Correct, with Butyl there is no cure time.

It never cures.

So one can use the part as normal, as soon as it is applied.

For any bedding compound to work properly, there has to be some thickness to it.

If there is thickness to it, the parts sealed can work the uncured material out, and thin it, to the point it fails.

I carry butyl tape in my service vehicle. I use it to seal keel bolts. This application does not require a bond and is often wet, where others with better adhesive properties, will not bond either. Perfect application for Butyl.
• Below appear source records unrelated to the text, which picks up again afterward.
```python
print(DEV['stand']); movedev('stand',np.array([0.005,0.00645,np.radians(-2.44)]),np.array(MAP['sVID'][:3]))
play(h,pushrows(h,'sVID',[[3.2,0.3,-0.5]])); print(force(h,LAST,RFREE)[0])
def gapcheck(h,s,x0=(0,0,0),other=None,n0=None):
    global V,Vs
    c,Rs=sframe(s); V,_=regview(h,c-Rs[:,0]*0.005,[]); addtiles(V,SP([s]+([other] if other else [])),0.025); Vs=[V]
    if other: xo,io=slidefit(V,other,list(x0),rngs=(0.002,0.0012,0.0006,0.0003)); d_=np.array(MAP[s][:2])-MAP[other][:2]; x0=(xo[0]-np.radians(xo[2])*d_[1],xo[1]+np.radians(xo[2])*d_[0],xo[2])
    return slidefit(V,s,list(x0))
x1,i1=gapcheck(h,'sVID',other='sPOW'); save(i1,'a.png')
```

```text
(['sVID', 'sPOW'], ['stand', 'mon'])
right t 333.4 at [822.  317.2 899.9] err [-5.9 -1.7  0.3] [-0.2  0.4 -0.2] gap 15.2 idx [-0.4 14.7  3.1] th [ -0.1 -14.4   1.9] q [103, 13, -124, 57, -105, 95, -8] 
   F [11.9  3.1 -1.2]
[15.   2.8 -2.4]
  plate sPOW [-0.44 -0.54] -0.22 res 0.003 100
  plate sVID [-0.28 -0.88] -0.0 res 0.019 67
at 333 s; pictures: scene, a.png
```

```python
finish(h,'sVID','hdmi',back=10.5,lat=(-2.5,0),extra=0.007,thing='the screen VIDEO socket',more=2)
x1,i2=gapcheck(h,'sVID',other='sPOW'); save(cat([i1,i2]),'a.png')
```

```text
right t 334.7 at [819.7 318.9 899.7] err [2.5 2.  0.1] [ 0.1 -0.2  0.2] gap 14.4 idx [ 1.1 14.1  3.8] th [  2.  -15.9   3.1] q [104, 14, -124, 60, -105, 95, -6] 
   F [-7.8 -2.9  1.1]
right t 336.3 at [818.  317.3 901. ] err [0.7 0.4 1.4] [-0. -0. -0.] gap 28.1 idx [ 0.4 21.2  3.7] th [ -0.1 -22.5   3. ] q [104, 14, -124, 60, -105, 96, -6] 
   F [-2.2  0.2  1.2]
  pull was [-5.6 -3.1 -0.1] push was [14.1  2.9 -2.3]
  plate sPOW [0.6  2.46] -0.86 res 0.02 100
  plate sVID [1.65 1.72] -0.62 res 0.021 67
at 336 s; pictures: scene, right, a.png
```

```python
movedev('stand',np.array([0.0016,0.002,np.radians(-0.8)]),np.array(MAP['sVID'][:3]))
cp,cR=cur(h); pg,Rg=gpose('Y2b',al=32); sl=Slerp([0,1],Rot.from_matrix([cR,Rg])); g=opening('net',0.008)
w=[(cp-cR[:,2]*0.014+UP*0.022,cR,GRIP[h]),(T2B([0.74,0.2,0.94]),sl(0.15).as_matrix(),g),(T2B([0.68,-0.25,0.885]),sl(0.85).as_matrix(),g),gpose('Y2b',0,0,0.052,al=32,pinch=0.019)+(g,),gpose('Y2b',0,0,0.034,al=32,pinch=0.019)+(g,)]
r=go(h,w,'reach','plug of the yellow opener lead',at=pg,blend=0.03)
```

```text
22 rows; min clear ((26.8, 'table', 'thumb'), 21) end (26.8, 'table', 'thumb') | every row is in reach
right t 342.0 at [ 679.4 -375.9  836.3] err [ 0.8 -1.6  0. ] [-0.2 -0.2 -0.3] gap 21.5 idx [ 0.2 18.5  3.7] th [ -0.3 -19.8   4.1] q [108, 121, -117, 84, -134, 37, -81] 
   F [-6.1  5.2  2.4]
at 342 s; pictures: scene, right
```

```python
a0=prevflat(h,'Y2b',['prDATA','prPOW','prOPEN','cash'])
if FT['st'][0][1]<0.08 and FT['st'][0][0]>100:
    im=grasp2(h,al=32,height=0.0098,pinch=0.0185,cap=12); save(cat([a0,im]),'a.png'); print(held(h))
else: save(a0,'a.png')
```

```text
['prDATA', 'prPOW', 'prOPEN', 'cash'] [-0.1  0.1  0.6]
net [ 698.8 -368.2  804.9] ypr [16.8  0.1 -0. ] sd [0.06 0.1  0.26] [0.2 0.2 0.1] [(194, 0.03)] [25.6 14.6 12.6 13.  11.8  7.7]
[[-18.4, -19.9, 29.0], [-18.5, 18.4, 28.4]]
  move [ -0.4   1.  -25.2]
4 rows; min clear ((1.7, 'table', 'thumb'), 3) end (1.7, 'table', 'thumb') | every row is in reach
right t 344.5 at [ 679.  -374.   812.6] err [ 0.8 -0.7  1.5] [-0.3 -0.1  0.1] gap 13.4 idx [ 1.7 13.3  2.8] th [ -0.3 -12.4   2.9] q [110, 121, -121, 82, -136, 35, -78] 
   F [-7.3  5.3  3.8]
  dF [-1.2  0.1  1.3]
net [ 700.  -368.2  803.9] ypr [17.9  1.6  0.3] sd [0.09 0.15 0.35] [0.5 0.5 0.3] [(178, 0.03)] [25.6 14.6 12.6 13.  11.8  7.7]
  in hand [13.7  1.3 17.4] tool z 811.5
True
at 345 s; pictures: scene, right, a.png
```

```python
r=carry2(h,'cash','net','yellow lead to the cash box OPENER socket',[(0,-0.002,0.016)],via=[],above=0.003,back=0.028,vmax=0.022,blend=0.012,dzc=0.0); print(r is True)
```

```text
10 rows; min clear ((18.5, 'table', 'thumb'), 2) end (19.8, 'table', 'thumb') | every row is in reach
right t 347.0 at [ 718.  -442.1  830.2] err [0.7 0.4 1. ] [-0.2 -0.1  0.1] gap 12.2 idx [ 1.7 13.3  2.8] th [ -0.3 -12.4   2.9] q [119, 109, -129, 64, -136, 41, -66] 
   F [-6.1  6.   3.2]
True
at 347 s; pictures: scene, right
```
For deck fittings (winches, organizers, clutches, stanchion bases, hull/deck seams) I want the strongest bond (fitting to adhesive and adhesive to fibreglass) I can get. I use 3M 5200 Fast Cure.

For temporary mounting (parts that I may want to take apart soon) that don't require a hard cure, I use Butyl or Mono caulk.

The reason bedding compounds fail are usually:

1. Improper prep. (All)
2. Applied too thin. (All)
3. Environmental breakdown. (Sika Flex, 3M4200, 3M4000 UV)
4. Poor Adhesion (Silicone Sealant)
5. Excessive working (Butyl, Mono)
6. Solvent breakdown (Silicone is least likely to have this).

I have never seen a deck fitting or hull/deck seam applied properly with 3M 5200 fail, EVER (unless the fitting was pulled right out of the deck by excessive load).

On the other hand, I have cursed Butyl when working in olds boats and 35 year old Butyl was smeared all over my coveralls when I got out.

I'm not saying Butyl = Bad, 3M 5200 = Good. I'm saying different materials have different properties and some work better in some applications than others. IMHO, 3M 5200 gets a bad rap, for all the wrong reasons, and Butyl gets over promoted.